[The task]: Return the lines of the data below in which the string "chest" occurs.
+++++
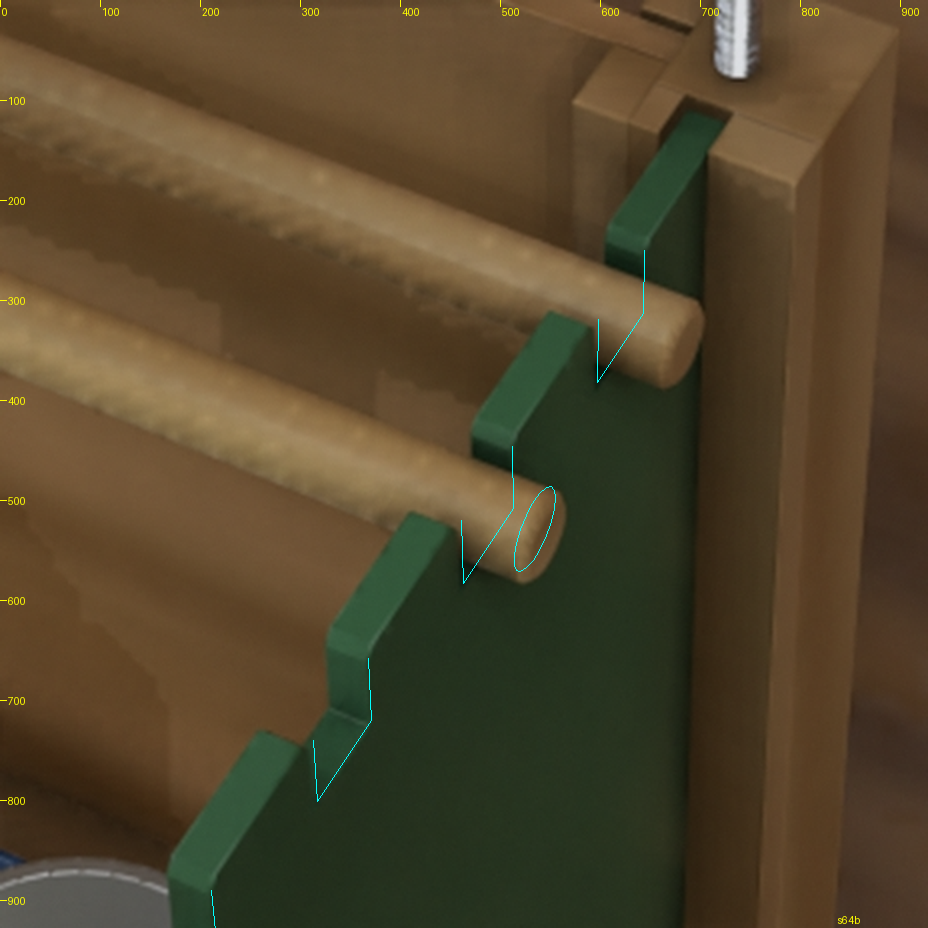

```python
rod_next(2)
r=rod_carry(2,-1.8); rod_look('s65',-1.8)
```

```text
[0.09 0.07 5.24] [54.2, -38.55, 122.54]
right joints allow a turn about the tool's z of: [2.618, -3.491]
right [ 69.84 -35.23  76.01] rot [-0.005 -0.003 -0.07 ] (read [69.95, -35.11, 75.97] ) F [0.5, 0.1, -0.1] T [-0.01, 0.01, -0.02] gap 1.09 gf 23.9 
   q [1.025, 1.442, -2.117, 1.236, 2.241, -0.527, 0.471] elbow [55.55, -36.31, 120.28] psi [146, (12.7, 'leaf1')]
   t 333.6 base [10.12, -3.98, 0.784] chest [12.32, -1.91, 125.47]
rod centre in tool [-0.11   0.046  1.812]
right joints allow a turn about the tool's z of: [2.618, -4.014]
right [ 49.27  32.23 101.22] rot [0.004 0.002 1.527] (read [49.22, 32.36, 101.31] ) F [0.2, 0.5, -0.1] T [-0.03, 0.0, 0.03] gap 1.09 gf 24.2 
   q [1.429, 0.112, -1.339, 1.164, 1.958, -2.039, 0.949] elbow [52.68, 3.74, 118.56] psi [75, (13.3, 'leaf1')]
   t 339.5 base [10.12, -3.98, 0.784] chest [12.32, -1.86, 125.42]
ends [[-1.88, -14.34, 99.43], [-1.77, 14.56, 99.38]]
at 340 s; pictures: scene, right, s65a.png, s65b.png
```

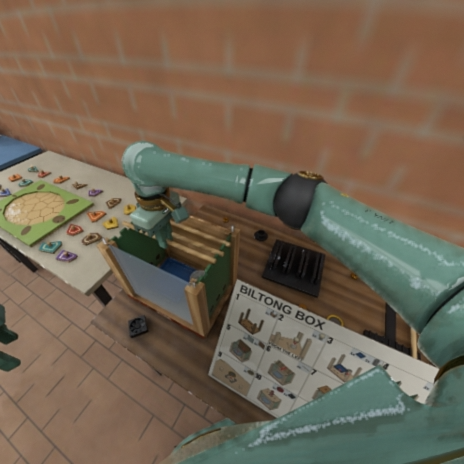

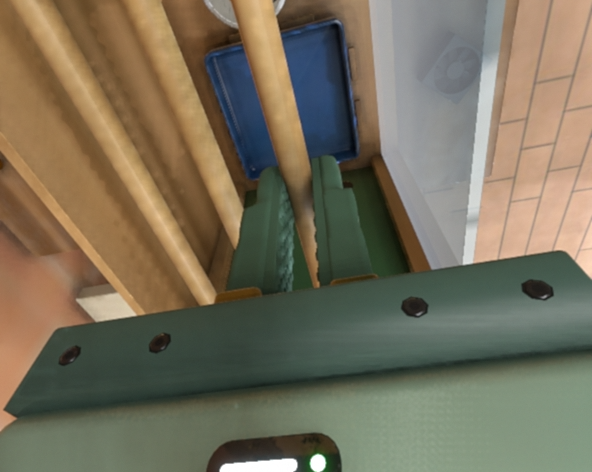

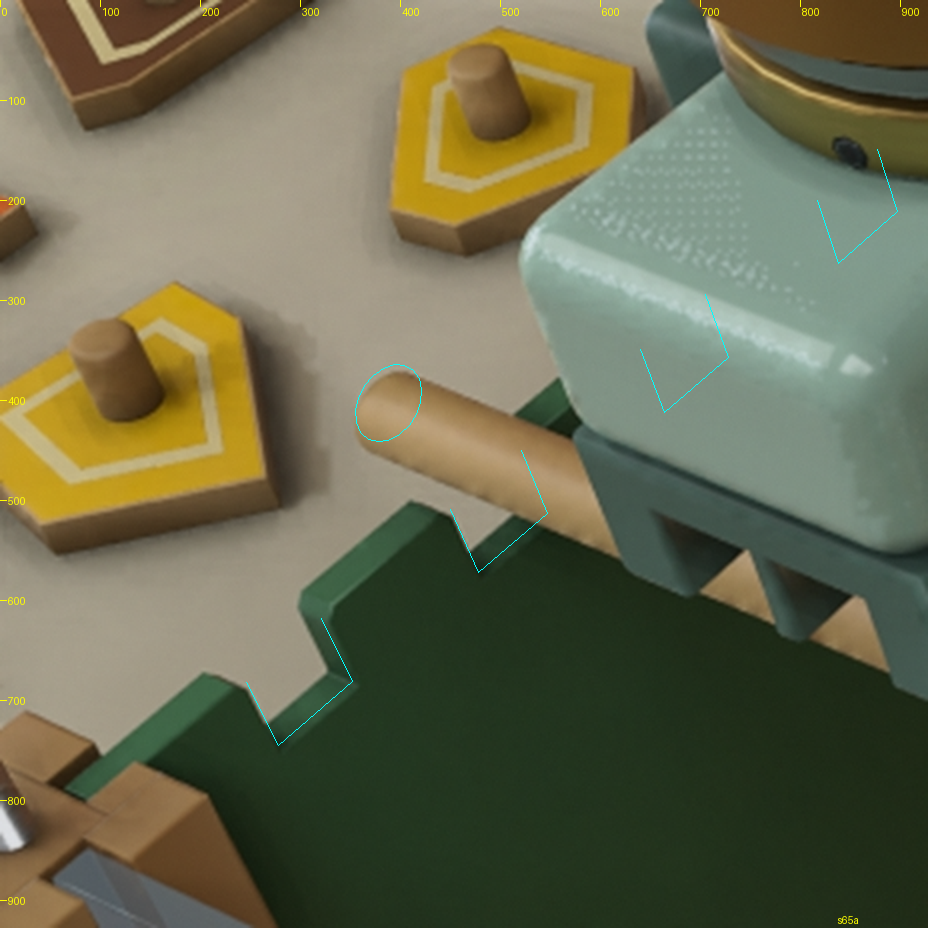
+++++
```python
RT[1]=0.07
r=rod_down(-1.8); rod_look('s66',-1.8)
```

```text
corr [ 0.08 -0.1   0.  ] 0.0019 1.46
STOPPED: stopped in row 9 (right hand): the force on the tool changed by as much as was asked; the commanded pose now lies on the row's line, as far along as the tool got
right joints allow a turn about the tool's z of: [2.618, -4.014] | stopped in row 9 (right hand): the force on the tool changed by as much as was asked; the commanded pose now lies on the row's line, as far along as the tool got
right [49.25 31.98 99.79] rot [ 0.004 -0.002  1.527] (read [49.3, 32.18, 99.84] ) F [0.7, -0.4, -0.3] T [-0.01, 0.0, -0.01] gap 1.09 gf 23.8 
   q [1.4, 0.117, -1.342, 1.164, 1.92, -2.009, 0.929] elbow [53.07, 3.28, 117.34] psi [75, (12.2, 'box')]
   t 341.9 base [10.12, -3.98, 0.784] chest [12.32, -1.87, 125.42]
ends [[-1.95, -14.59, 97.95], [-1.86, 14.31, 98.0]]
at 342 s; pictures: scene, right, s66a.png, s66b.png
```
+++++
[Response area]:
   t 333.6 base [10.12, -3.98, 0.784] chest [12.32, -1.91, 125.47]
   t 339.5 base [10.12, -3.98, 0.784] chest [12.32, -1.86, 125.42]
   t 341.9 base [10.12, -3.98, 0.784] chest [12.32, -1.87, 125.42]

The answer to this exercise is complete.